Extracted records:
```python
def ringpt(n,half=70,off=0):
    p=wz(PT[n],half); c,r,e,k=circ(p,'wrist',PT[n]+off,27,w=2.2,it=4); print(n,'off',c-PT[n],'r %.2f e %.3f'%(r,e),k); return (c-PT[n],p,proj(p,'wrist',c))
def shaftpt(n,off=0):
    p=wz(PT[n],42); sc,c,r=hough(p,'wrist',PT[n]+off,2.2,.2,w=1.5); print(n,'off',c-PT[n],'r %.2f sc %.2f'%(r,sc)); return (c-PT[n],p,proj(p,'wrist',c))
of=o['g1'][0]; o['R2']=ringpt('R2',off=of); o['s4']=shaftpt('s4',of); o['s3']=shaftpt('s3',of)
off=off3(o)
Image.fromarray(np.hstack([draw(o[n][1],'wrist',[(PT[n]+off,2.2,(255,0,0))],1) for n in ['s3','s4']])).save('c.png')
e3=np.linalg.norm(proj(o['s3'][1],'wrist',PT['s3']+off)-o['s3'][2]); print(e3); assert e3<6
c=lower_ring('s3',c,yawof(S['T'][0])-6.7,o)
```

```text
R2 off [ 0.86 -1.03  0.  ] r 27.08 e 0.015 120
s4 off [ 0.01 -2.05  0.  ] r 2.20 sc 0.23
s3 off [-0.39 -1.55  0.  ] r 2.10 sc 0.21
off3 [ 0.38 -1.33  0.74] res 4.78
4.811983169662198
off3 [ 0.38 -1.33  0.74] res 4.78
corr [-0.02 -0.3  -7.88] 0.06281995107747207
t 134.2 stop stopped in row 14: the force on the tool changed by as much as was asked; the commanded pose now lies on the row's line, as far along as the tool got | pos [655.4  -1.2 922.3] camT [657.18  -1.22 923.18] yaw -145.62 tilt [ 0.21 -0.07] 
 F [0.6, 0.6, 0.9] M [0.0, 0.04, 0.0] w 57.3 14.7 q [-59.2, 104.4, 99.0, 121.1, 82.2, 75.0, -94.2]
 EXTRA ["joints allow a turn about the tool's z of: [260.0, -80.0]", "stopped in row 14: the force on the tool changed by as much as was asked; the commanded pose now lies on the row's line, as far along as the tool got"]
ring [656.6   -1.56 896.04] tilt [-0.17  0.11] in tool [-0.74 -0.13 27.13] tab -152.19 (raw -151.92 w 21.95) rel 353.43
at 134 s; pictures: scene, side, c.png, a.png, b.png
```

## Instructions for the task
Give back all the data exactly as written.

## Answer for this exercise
```python
def ringpt(n,half=70,off=0):
    p=wz(PT[n],half); c,r,e,k=circ(p,'wrist',PT[n]+off,27,w=2.2,it=4); print(n,'off',c-PT[n],'r %.2f e %.3f'%(r,e),k); return (c-PT[n],p,proj(p,'wrist',c))
def shaftpt(n,off=0):
    p=wz(PT[n],42); sc,c,r=hough(p,'wrist',PT[n]+off,2.2,.2,w=1.5); print(n,'off',c-PT[n],'r %.2f sc %.2f'%(r,sc)); return (c-PT[n],p,proj(p,'wrist',c))
of=o['g1'][0]; o['R2']=ringpt('R2',off=of); o['s4']=shaftpt('s4',of); o['s3']=shaftpt('s3',of)
off=off3(o)
Image.fromarray(np.hstack([draw(o[n][1],'wrist',[(PT[n]+off,2.2,(255,0,0))],1) for n in ['s3','s4']])).save('c.png')
e3=np.linalg.norm(proj(o['s3'][1],'wrist',PT['s3']+off)-o['s3'][2]); print(e3); assert e3<6
c=lower_ring('s3',c,yawof(S['T'][0])-6.7,o)
```

```text
R2 off [ 0.86 -1.03  0.  ] r 27.08 e 0.015 120
s4 off [ 0.01 -2.05  0.  ] r 2.20 sc 0.23
s3 off [-0.39 -1.55  0.  ] r 2.10 sc 0.21
off3 [ 0.38 -1.33  0.74] res 4.78
4.811983169662198
off3 [ 0.38 -1.33  0.74] res 4.78
corr [-0.02 -0.3  -7.88] 0.06281995107747207
t 134.2 stop stopped in row 14: the force on the tool changed by as much as was asked; the commanded pose now lies on the row's line, as far along as the tool got | pos [655.4  -1.2 922.3] camT [657.18  -1.22 923.18] yaw -145.62 tilt [ 0.21 -0.07] 
 F [0.6, 0.6, 0.9] M [0.0, 0.04, 0.0] w 57.3 14.7 q [-59.2, 104.4, 99.0, 121.1, 82.2, 75.0, -94.2]
 EXTRA ["joints allow a turn about the tool's z of: [260.0, -80.0]", "stopped in row 14: the force on the tool changed by as much as was asked; the commanded pose now lies on the row's line, as far along as the tool got"]
ring [656.6   -1.56 896.04] tilt [-0.17  0.11] in tool [-0.74 -0.13 27.13] tab -152.19 (raw -151.92 w 21.95) rel 353.43
at 134 s; pictures: scene, side, c.png, a.png, b.png
```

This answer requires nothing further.